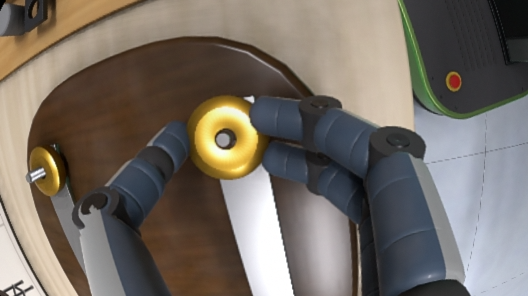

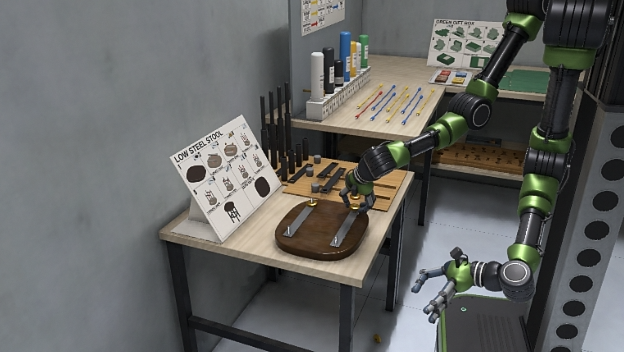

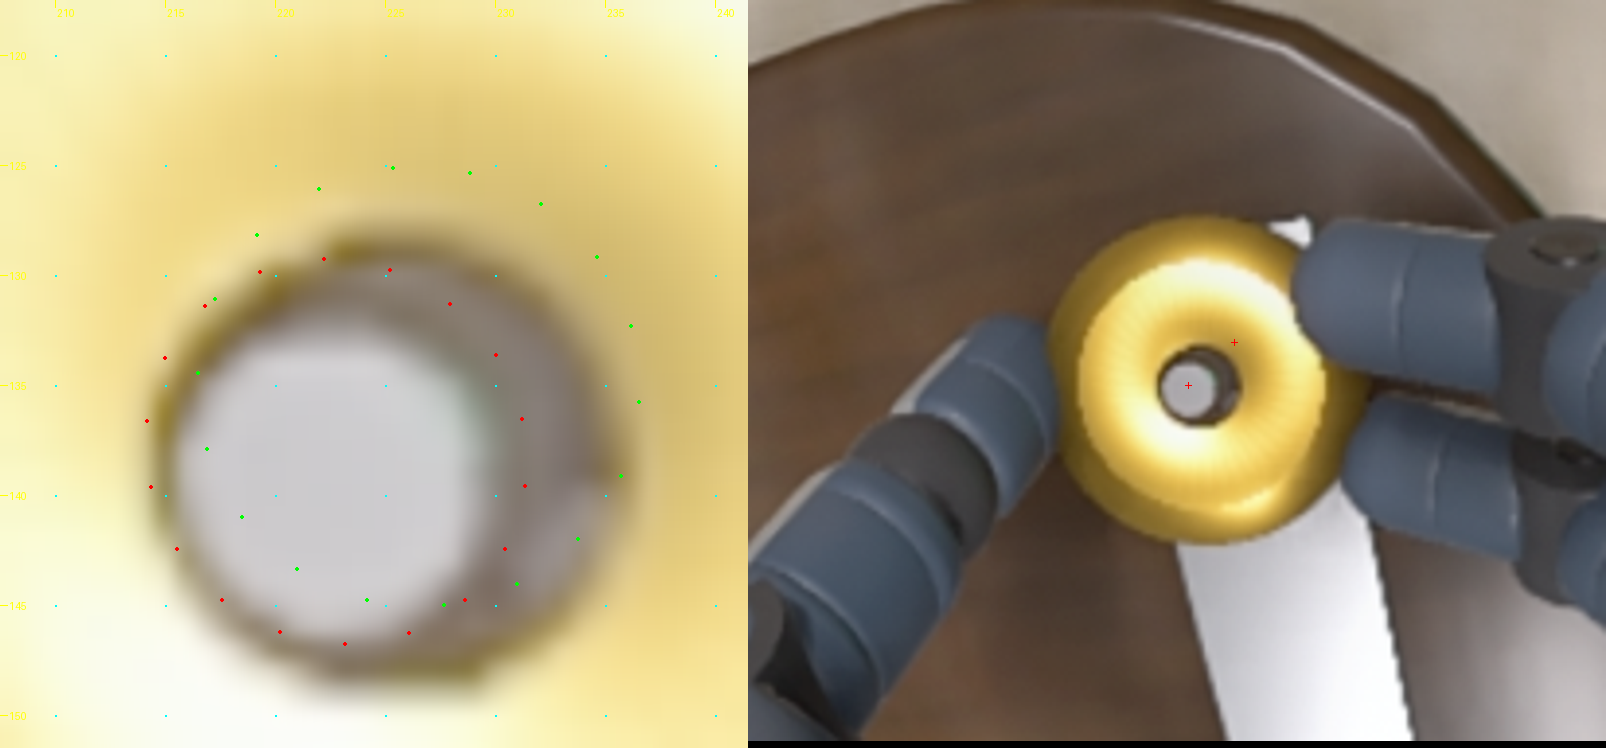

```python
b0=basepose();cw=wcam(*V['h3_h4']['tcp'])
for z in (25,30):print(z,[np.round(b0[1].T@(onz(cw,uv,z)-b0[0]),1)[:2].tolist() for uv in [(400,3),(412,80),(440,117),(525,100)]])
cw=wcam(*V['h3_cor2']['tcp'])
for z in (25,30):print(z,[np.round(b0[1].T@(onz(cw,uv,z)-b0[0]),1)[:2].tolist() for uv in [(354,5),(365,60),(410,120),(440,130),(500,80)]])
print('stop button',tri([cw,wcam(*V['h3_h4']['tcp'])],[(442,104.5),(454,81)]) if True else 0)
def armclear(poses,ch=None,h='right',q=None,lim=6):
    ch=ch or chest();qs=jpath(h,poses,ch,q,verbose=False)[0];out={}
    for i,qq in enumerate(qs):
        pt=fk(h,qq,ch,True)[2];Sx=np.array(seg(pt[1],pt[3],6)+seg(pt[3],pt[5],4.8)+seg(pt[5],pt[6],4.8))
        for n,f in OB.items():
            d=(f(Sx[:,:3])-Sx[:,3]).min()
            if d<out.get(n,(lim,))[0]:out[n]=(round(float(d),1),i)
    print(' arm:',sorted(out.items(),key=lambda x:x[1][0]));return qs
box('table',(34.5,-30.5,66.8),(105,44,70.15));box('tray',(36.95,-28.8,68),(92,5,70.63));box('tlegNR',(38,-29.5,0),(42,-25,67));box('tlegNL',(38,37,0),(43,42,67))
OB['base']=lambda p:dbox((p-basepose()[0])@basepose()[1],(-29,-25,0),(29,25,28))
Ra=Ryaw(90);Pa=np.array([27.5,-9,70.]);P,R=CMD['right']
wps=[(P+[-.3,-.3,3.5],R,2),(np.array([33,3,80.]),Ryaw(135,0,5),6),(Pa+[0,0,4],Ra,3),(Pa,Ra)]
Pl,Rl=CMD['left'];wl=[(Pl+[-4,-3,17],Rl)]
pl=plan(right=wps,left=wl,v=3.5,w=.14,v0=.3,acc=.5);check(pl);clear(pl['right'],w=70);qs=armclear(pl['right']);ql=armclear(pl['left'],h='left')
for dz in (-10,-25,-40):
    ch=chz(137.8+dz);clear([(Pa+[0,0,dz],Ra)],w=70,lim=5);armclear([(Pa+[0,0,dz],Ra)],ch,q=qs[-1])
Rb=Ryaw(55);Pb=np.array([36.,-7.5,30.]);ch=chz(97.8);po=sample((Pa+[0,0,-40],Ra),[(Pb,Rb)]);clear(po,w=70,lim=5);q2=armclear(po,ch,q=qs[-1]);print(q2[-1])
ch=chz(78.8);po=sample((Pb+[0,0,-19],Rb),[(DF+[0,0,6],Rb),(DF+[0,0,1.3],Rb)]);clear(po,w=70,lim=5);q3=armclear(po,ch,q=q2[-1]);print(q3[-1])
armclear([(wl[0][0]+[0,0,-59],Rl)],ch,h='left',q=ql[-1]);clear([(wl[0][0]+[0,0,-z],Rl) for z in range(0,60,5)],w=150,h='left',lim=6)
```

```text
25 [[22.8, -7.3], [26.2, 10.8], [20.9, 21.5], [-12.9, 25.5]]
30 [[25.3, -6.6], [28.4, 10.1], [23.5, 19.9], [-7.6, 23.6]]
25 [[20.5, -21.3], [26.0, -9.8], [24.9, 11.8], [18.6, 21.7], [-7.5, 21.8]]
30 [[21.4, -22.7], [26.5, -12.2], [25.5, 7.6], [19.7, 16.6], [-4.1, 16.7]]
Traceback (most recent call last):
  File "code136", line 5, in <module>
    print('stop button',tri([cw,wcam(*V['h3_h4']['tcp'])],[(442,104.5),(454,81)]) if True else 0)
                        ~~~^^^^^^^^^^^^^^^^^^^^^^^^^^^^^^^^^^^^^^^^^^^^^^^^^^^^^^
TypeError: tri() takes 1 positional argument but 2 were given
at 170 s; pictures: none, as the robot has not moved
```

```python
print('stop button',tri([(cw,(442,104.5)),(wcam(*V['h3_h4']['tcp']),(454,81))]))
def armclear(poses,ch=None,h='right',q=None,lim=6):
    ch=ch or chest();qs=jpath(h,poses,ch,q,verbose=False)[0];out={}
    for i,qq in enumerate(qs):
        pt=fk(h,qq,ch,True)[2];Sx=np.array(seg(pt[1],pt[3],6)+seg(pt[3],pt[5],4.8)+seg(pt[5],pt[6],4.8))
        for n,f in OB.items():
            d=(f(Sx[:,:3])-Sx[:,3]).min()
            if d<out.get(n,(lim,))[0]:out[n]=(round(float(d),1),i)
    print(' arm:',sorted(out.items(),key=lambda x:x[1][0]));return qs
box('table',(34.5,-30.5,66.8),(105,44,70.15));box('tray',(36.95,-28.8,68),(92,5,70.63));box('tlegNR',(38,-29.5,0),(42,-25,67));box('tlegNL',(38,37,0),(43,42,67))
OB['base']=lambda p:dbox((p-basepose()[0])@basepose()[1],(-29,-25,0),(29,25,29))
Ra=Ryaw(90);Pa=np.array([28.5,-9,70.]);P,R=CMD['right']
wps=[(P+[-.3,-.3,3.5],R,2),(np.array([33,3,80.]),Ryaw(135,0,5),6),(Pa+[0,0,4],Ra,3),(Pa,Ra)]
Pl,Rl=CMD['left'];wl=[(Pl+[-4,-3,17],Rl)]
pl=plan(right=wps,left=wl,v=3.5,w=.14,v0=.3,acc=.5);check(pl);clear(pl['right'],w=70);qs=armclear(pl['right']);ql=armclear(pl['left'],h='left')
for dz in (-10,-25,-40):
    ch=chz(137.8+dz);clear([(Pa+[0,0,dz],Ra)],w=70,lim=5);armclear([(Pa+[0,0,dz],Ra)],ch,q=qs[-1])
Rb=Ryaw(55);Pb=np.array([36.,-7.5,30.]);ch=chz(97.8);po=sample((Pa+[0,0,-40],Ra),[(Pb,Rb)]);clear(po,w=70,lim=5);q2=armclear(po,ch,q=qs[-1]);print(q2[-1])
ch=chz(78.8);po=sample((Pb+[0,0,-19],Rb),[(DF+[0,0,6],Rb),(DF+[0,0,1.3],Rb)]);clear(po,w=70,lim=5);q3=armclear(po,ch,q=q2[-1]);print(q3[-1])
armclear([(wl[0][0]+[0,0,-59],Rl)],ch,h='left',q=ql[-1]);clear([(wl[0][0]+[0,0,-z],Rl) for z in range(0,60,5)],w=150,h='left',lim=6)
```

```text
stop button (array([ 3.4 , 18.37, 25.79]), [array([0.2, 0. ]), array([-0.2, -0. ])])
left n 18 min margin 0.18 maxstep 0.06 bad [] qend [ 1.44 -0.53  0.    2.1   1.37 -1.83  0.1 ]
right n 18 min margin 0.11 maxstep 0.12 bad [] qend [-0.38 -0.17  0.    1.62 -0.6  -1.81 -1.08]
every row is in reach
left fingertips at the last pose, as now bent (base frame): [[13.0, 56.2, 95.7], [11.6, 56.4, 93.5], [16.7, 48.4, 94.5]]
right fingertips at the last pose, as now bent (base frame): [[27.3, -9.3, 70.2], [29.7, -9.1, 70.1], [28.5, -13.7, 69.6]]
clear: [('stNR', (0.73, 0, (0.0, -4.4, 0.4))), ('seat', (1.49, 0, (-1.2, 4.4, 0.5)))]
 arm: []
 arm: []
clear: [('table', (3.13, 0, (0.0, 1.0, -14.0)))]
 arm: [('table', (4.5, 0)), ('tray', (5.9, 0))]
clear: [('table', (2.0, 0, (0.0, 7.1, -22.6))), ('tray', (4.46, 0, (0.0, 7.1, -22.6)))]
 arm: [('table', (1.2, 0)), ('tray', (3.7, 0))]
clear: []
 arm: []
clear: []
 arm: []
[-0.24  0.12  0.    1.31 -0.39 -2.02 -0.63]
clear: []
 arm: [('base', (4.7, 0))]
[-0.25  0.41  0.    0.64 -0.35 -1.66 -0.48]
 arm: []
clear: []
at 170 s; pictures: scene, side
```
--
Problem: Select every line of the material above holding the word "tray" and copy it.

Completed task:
box('table',(34.5,-30.5,66.8),(105,44,70.15));box('tray',(36.95,-28.8,68),(92,5,70.63));box('tlegNR',(38,-29.5,0),(42,-25,67));box('tlegNL',(38,37,0),(43,42,67))
box('table',(34.5,-30.5,66.8),(105,44,70.15));box('tray',(36.95,-28.8,68),(92,5,70.63));box('tlegNR',(38,-29.5,0),(42,-25,67));box('tlegNL',(38,37,0),(43,42,67))
 arm: [('table', (4.5, 0)), ('tray', (5.9, 0))]
clear: [('table', (2.0, 0, (0.0, 7.1, -22.6))), ('tray', (4.46, 0, (0.0, 7.1, -22.6)))]
 arm: [('table', (1.2, 0)), ('tray', (3.7, 0))]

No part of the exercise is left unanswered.